Umi est une jeune fille de la campagne, originaire d’Odawara qu’elle a quitté, à 20 ans, pour Tokyo.  Ses parents, il y a maintenant 2 ans qu’elle n’en a plus de nouvelles. De temps en temps, elle correspond avec sa petite sœur, souffrant depuis l’enfance de ce syndrôme qui la plonge dans une tétanie paralysante, le « Panic Syndrom ». «  Mes parents ont des disputes d’une extrême violence, ça a commencé quand elle était toute petite. Moi, j’en ai eu marre de rester ». Alors elle a pris le large pour vivre seule. Ses études arrêtées au lycée, Umi a exercé des petits boulots comme serveuse au restaurant, office lady et le soir, hôtesse dans un bar de Tokyo. Autodidacte et volontaire, Umi ne mène pas une vie facile.

 

Son niveau de vie lui permet tout de même de s’adonner à sa passion : la danse classique qu’elle a commencé à l’âge de 10 ans, au temps où tout allait bien entre ses parents. On est surpris d’entendre cette jeune fille parler aussi bien, avec douceur et sans vulgarité. Jeune femme au sourire gracieux, bouille de petite fille immature, Umi, comme toutes celles de son âge,  recherche l’homme idéal.  Elle a 28 ans, âge auquel le temps lui semble déjà bien avancé et où elle craint déjà le déclin du charme et de la beauté.  

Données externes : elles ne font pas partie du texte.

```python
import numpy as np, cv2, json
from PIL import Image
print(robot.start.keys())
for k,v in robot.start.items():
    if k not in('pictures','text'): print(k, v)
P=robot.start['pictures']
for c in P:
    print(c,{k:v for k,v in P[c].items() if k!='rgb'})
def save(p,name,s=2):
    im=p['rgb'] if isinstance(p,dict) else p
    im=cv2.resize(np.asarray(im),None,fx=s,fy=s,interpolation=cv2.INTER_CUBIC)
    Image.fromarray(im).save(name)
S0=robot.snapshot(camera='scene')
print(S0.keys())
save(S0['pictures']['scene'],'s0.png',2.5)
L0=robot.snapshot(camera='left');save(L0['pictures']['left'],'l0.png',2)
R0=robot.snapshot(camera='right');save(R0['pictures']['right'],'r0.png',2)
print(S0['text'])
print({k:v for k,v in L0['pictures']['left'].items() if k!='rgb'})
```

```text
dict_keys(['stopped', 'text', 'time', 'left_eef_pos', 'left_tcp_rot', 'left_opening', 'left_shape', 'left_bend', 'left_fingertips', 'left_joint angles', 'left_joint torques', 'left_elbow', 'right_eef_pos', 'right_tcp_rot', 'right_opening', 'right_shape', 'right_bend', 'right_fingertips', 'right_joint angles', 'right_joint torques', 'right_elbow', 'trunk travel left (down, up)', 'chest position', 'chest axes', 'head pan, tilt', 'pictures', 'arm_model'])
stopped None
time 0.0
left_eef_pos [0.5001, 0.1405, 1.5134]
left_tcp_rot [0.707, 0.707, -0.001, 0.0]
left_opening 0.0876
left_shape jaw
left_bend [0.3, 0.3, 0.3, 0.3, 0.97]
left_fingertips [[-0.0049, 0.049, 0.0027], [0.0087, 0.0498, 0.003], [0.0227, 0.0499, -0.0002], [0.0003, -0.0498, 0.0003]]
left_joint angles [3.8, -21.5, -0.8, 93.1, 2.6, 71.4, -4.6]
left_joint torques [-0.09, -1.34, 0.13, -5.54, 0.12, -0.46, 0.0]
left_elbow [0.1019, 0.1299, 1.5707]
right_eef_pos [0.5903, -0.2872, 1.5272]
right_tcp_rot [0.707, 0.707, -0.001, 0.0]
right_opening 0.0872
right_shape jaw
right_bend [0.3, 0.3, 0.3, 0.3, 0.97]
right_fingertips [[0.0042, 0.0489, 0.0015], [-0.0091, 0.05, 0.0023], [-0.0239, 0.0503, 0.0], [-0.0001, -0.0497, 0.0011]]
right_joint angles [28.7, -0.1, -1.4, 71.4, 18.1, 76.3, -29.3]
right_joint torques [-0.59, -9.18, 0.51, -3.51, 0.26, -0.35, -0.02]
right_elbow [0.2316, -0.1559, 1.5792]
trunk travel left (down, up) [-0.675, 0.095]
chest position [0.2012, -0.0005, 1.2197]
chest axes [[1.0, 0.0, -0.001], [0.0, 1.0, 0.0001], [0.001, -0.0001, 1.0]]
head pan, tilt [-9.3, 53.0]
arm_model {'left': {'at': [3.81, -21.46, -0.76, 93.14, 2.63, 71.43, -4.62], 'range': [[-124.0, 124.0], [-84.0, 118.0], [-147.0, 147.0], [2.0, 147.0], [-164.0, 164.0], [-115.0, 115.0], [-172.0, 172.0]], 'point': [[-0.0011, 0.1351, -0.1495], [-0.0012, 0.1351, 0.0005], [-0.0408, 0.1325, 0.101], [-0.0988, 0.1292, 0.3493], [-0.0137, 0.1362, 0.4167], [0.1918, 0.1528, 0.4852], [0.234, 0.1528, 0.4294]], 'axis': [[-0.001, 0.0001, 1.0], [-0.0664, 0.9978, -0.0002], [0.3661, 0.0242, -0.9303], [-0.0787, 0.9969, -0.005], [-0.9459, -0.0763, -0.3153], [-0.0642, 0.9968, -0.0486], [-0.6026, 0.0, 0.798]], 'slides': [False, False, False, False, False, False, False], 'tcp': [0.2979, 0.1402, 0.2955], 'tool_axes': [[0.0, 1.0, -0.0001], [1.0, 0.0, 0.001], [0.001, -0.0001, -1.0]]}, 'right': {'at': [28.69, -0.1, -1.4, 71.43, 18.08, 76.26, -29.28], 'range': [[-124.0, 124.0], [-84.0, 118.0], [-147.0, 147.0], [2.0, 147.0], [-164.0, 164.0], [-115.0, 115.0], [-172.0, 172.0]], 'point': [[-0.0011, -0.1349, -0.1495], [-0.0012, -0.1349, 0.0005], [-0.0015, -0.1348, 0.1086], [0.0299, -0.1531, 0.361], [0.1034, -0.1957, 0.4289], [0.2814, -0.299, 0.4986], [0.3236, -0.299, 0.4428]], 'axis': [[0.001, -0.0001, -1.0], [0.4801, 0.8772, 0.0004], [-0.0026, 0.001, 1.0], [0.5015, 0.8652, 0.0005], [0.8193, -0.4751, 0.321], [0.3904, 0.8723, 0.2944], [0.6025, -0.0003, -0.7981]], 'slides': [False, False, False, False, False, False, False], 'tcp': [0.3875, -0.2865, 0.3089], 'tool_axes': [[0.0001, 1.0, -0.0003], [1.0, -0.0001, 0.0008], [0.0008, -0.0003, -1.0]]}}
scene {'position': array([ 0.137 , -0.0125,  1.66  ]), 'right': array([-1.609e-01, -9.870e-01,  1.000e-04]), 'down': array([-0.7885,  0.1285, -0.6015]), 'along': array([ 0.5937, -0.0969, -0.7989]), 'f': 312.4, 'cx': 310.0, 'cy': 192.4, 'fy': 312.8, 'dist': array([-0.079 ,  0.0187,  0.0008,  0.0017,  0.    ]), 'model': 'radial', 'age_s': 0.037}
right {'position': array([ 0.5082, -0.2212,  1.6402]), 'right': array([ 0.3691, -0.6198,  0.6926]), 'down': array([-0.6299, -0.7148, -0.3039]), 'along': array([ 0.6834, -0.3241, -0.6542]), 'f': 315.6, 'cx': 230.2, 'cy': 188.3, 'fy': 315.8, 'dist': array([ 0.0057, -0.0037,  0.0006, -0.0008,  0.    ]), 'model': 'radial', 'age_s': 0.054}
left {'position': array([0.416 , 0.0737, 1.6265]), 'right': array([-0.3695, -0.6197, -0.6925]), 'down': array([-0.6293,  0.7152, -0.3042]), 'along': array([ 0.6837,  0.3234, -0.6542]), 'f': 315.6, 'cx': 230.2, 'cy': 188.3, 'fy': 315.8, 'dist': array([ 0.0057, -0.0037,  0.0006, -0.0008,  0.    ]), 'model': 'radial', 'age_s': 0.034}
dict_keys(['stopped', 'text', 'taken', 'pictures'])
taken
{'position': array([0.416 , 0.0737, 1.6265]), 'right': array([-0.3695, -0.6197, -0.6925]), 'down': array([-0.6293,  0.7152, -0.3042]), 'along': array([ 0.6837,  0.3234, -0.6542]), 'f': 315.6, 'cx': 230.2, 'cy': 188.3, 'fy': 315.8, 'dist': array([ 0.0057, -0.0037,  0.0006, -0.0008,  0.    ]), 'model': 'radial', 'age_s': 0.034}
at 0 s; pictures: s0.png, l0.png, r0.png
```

Elle a entendu parler du rêve étranger, du bonheur de se marier avec un occidental et de se voir enlever vers un pays où tout ce quotidien n’existe pas. Cet Australien pourtant, sans manière aucune, promenant ses mains dans les moindres recoins de son corps, à la sueur âcre et au tempérament indécent, démonstratif en public, a détruit jusqu’aux fondations de ce rêve. Elle sait désormais qu’elle restera au Japon et qu’après tout, on peut ne pas y être si mal si on le veut.

 

Aujourd’hui, ce brave garçon, consultant en pachinko, de 10 ans plus âgé, rentrant tous les jours très tard , lui a donné un foyer, rompant un peu cette solitude.« Il travaille très dur, mais il ne m’aide pas du tout. Dès qu’il rentre pour dîner, je dois le servir. Un jour je lui ai servi un pudding que j’avais préparé. Son seul mot a été « cuillère ». J’avais oublié de le lui apporter. »

 

Keiko

 

« De toutes façons, il y a un divorce toutes les deux secondes alors si on divorce, ça n’a rien d’extraordinaire » dit Keiko à ses amies, après l’annonce de son futur mariage. Fataliste, Keiko qui évoque le malheur avant même qu’il ne pointe à l’horizon. Comme ses amies, Keiko a fait la même université, une université catholique non mixte où les filles de bonne famille apprennent à devenir de bonnes mères et épouses. « Les hommes sont des enfants, les épouses sont leur mère de substitution » a dit le professeur Kanai. 

 

Et mieux vaut être mariée avant 30 ans, car ensuite, la recherche d’un mari s’avère de plus en plus difficile.  Keiko a 28 ans, la plupart de ses amies sont déjà mariées, l’une d’entre elles va même bientôt accoucher. Enfant d’une famille très aisée propriétaire d’un ryokan, –  hôtel traditionnel japonais –, Keiko ne s’est jamais fourvoyée avec le menu fretin. Mais la voici toujours célibataire et le temps passe…

 

 Employée dans une agence de voyages, elle se prend d’affection pour ce jeune collègue qui n’est pas si vilain garçon. Lui d’ailleurs est plutôt entreprenant. Ca tombe bien pour Keiko, elle aussi est pressée.  6 mois plus tard, ils se disent qu’ils devraient peut être se marier. Lui est d’origine très modeste,  quant à elle, l’avenir est assuré pour encore au moins quatre générations. Les parents de Keiko s’opposent à ce mariage, mais les grands parents, eux, l’approuvent. « S’ils viennent vivre ici, ils ne manqueront jamais de rien ». La condition est posée. La fille ne quittera pas son foyer, c’est le mari qui viendra s’y installer.

 

Une cérémonie comme à Las Vegas est organisée en petit comité à Hawaii. Une robe de mariée empruntée, un « prêtre » de circonstance, la famille oublie de sourire sur les photos du mariage.  C’est tout.

 

« J’aurais préféré un autre garçon mais bon, lui il est gentil donc ça va, et puis je l’aime bien quand même » dit Keiko, aujourd’hui enceinte de 8 mois.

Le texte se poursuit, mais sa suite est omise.